If the NAF has requested an application specific USS, and the indication is present in the USS, the NAF shall use the indicated key type. If the type of the negotiated key is different from the type indicated in the USS, the NAF shall terminate the communication with the UE.

The NAF shall derive the TLS external PSK from the NAF specific key (Ks(_ext)_NAF or Ks_int_NAF).

5) The UE concludes the TLS handshake by sending Finished message to the NAF.

The UE and the NAF have established a TLS tunnel using GBA-based shared secret, and they may start to use the application level communication through this tunnel.

5.3.3.2 Authentication failures

Authentication failures are handled as they are described in the profile for TLS specified in annex E of 3GPP TS 33.310 [25].

5.3.3.3 Bootstrapping required indication

In TLS 1.2, during TLS handshake, the NAF shall indicate to the UE that bootstrapped security association is required by sending a ServerHello message containing a PSK-based ciphersuite, and a ServerKeyExchange message containing the psk_identity_hint field, which contains a static string "3GPP-bootstrapping" or "3GPP-bootstrapping-uicc" or "3GPP-bootstrapping-digest". This shall trigger the UE to run the bootstrapping procedure over Ub interface.

NOTE: The NAF shall select a PSK-based ciphersuite only if the UE has offered one or more PSK-based ciphersuites in the corresponding ClientHello message.

In TLS 1.3, during TLS handshake, the UE shall include the psk_identities field in the ClientHello message to enable the request of a fresh bootstrapping. If the NAF wants the UE to perform a new bootstrapping for a particular method, the NAF shall indicate the index of the bootstrapping required of the selected psk_identity parameter in the ServerHello message. This shall trigger the UE to run the new bootstrapping procedure over Ub interface.

5.3.3.4 Bootstrapping renegotiation indication

During usage of TLS session, the NAF shall indicate to the UE that bootstrapped security association has expired by sending close_notify alert message to the UE.

In TLS 1.2, the UE may attempt resume the old TLS session by sending a ClientHello message containing the old session ID. The NAF shall refuse to use the old session ID by sending a ServerHello message with a new session ID. This will indicate to the UE that the bootstrapped security association it used has expired.

During TLS handshake, the NAF shall indicate to the UE that the bootstrapped security association has expired by sending handshake_failure message as a response to the Finished message sent by the UE. This will indicate to the UE that the bootstrapped security association it used has expired.

5.3.4 Certificate based mutual authentication between UE and application server

The authentication mechanism described in this clause is optional to implement in the UE and in the application server.

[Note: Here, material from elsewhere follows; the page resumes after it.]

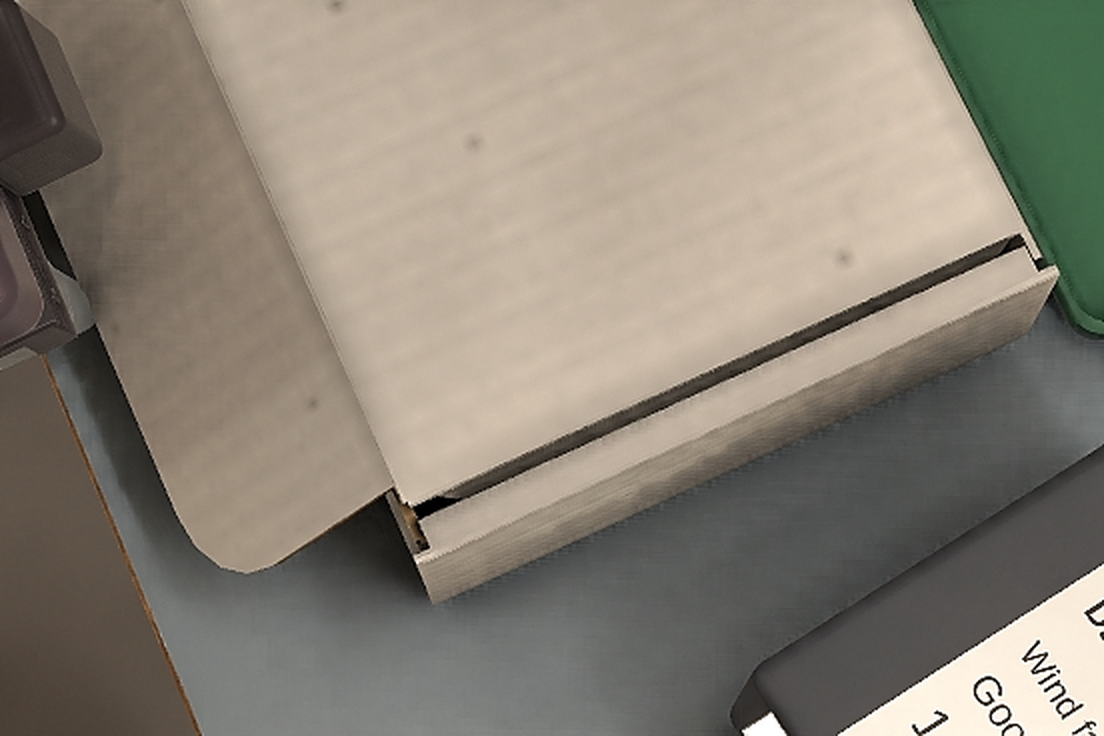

The certificate based mutual authentication between an UE and an application server shall be based on TLS and TLS Extensions. The profile for TLS and TLS Extensions is defined in annex E of 3GPP TS 33.310 [25].

Annex B in 3GPP TS 33.222 [5] provides guidance on certificate mutual authentication between UE and application server.

5.3.5 Integrity protection

Integrity protection is provided by using authenticated TLS tunnel as described in RFC 2818 [12].